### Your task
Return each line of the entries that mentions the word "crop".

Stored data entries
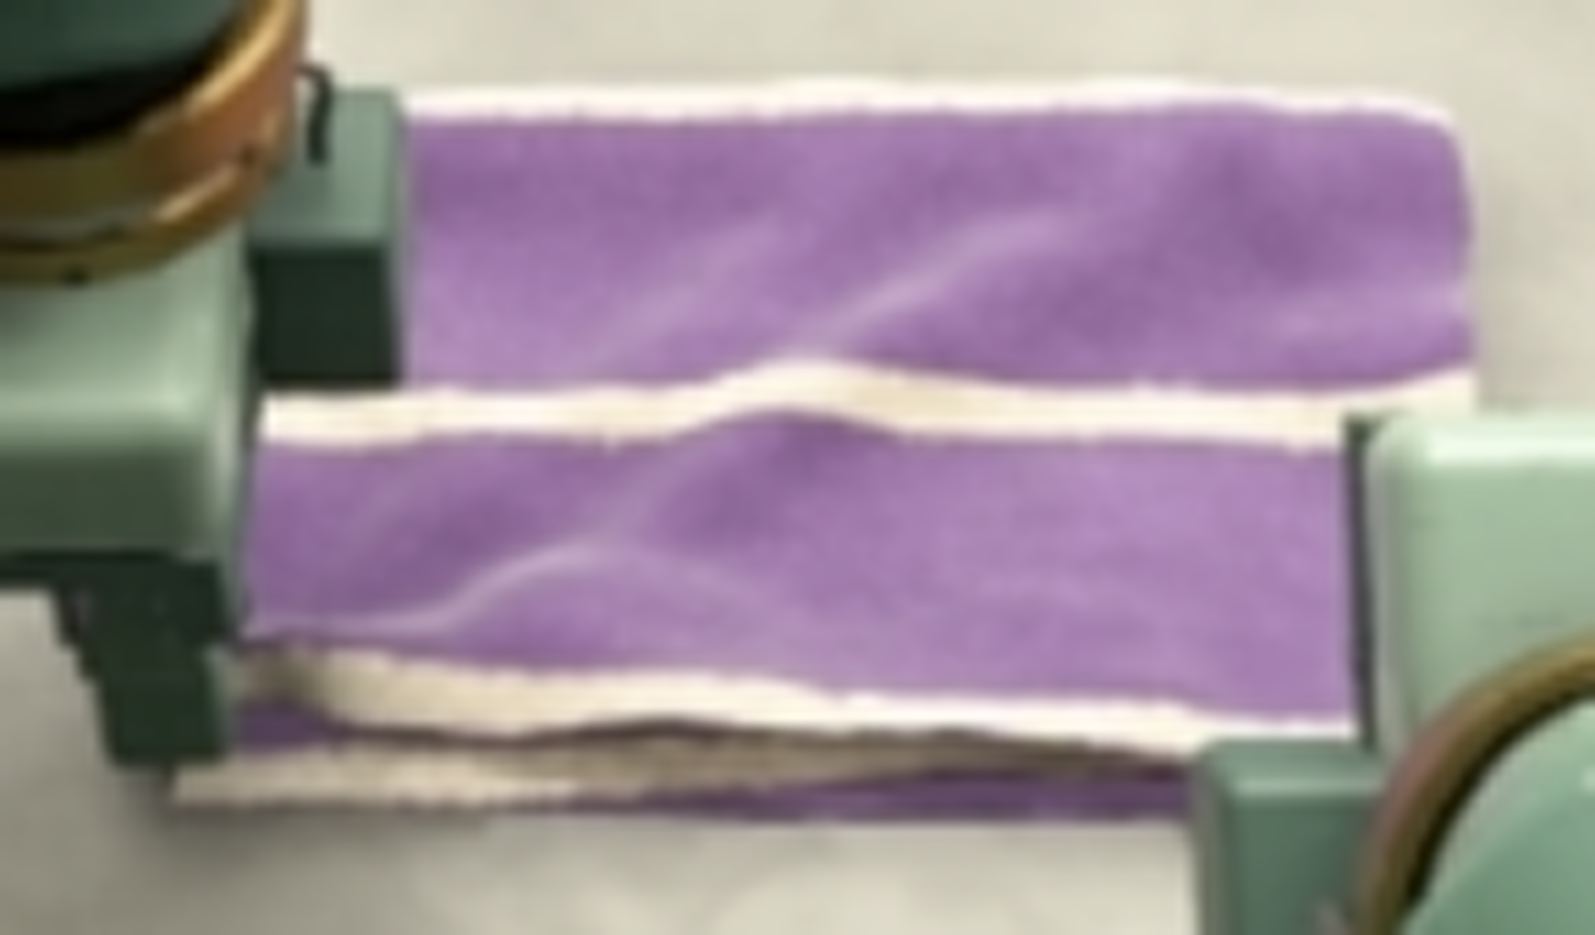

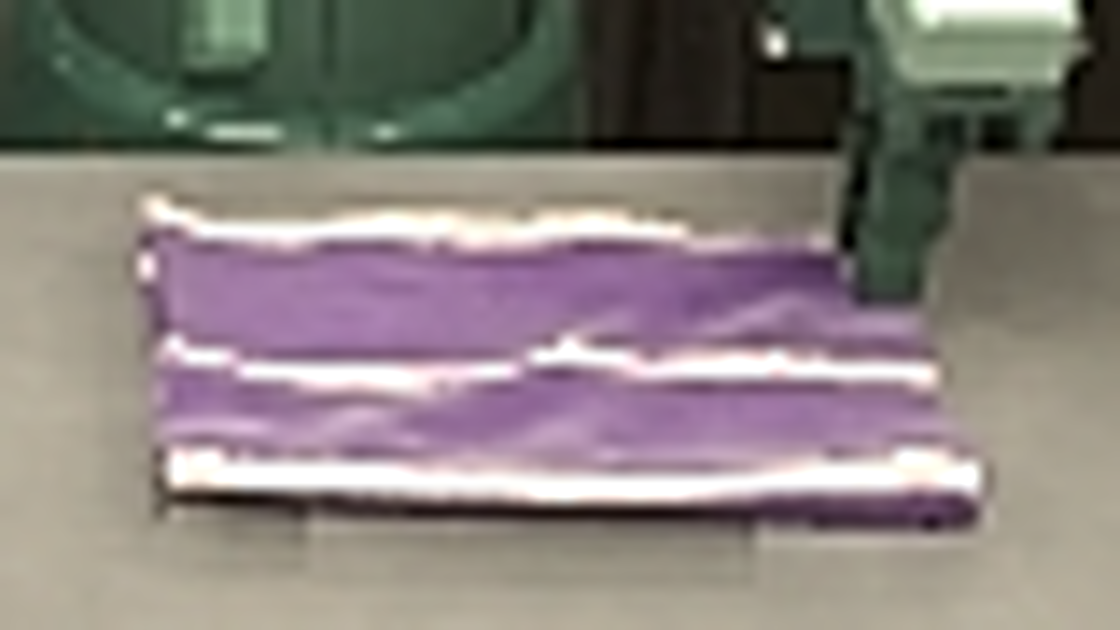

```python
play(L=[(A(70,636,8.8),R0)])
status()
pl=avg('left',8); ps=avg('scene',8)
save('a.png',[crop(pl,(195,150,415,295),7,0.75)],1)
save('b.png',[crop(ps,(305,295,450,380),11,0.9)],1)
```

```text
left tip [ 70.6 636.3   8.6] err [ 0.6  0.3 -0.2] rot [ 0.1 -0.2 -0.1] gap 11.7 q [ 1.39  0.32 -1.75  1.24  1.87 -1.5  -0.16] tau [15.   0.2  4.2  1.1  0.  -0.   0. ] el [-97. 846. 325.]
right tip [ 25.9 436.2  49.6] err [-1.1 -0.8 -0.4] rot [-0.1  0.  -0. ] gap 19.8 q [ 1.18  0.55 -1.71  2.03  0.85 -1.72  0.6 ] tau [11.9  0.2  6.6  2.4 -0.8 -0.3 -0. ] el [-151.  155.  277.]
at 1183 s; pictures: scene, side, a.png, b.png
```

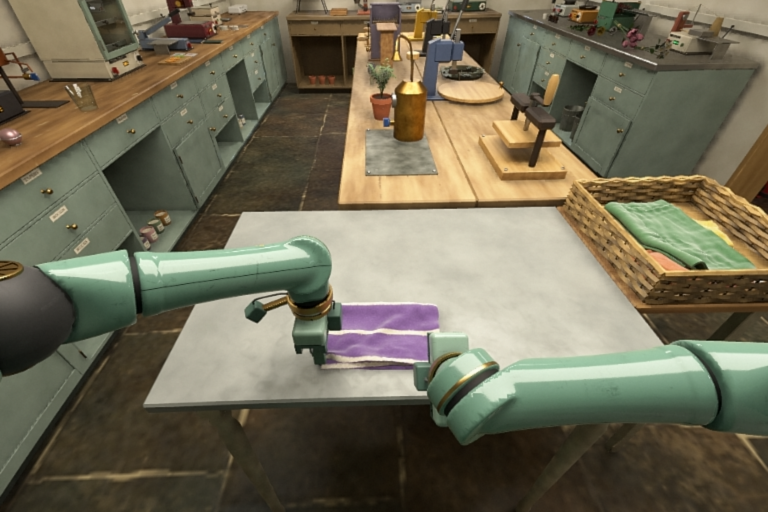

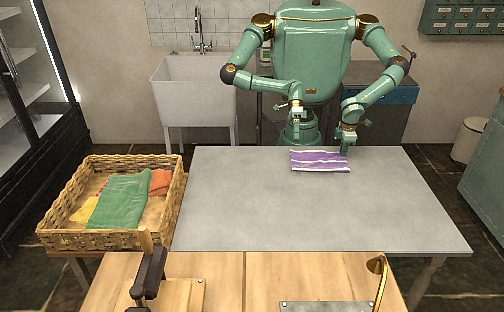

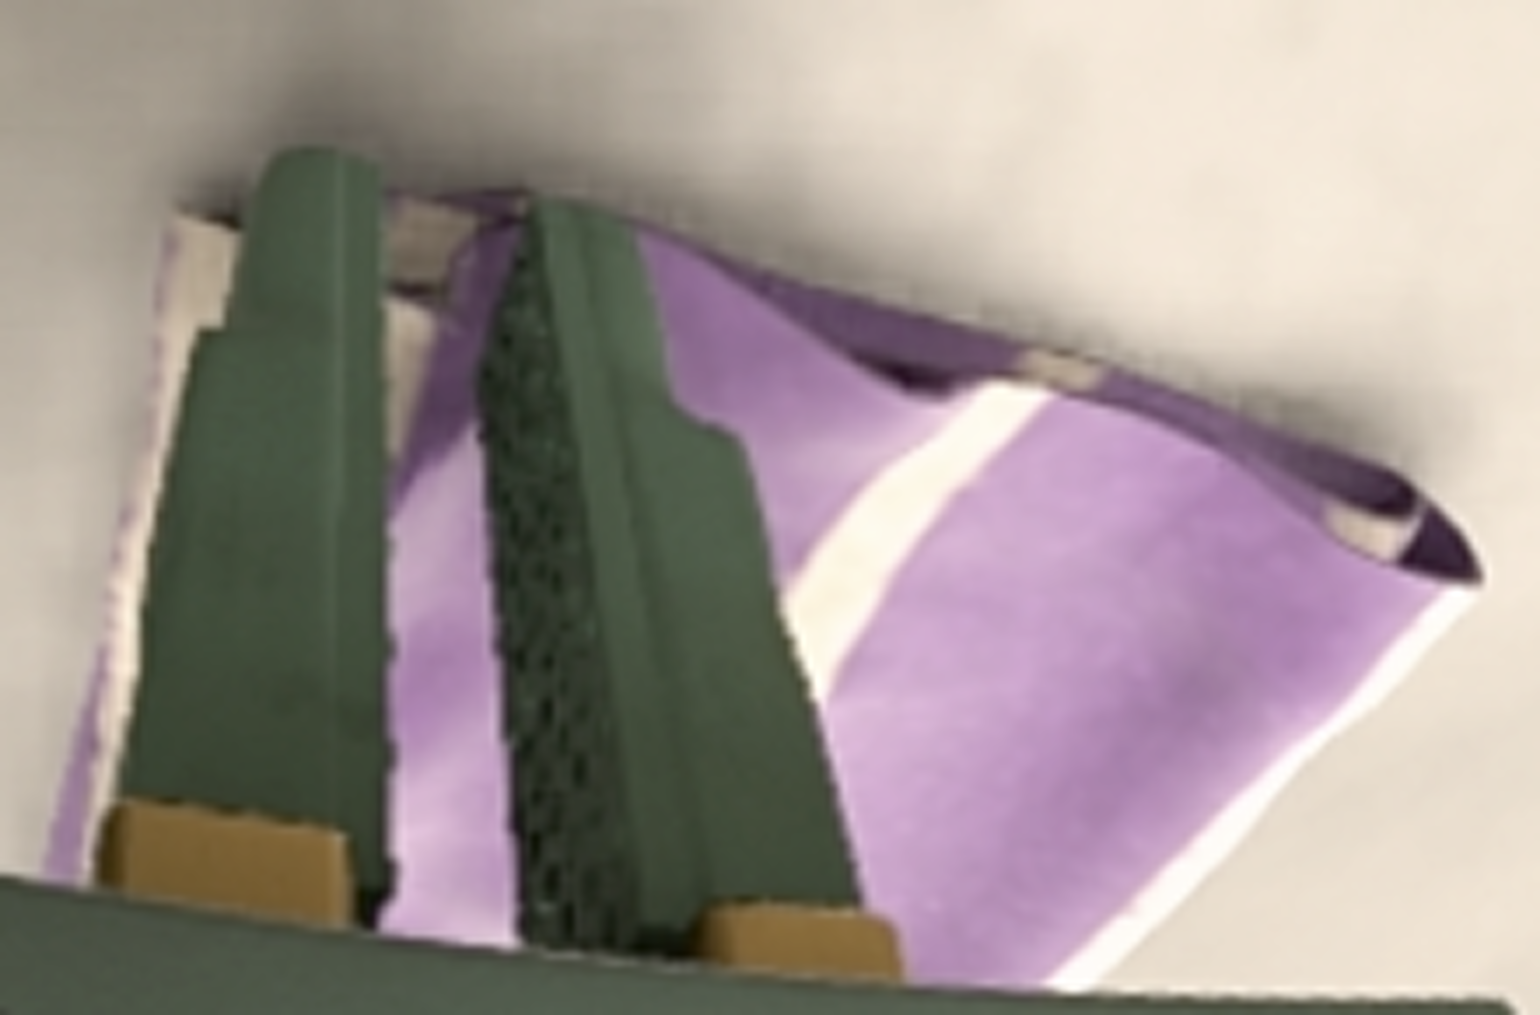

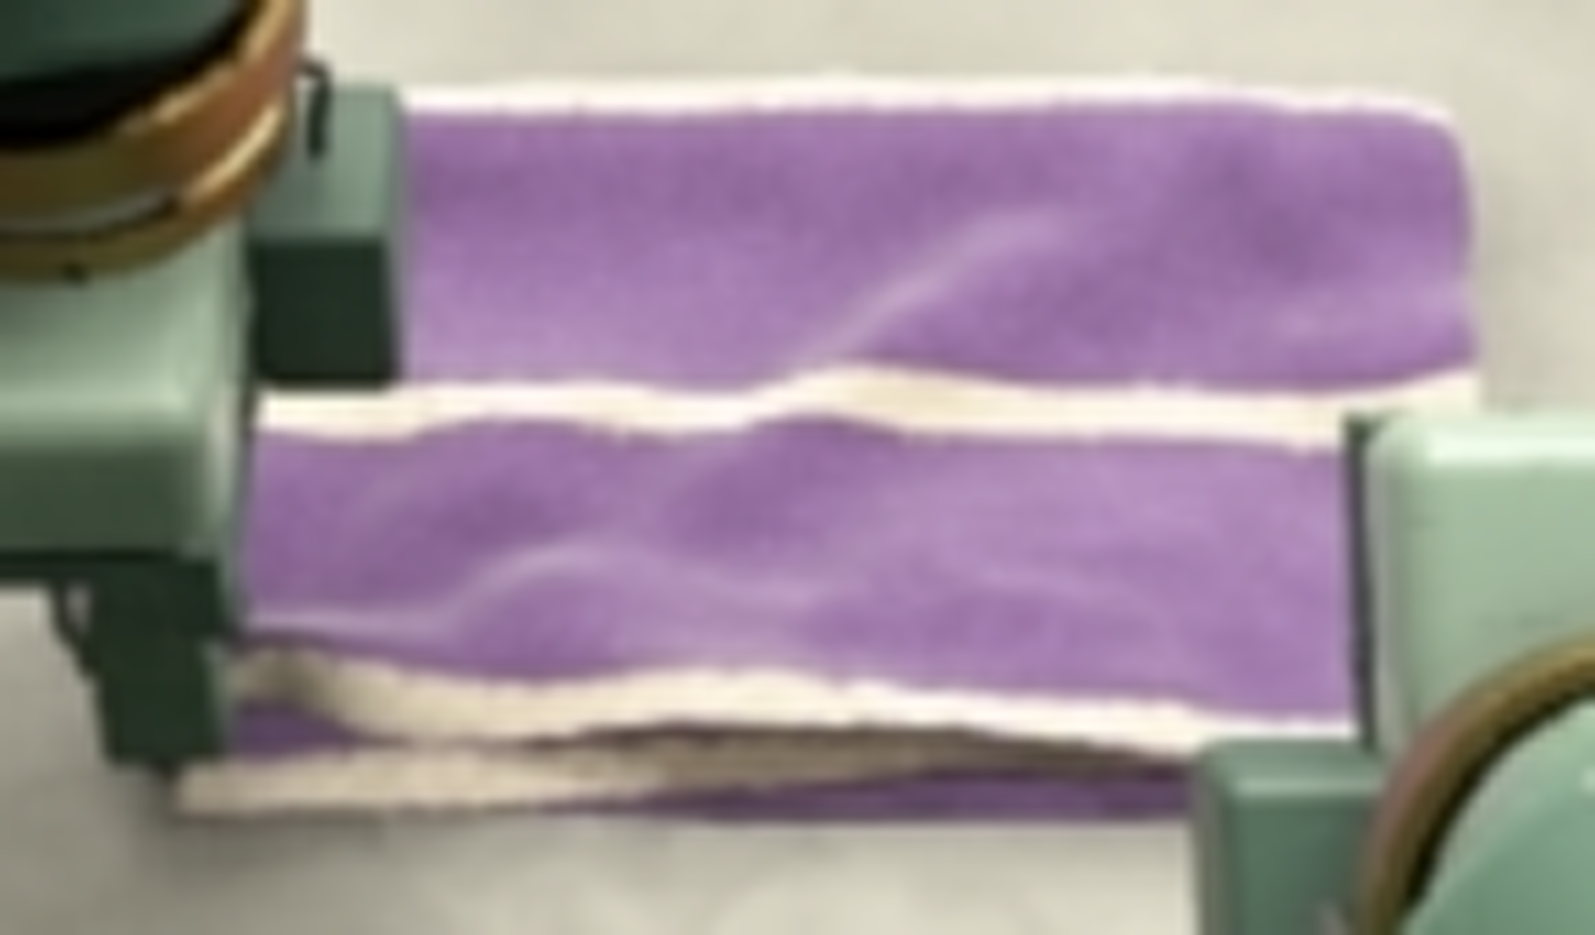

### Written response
save('a.png',[crop(pl,(195,150,415,295),7,0.75)],1)
save('b.png',[crop(ps,(305,295,450,380),11,0.9)],1)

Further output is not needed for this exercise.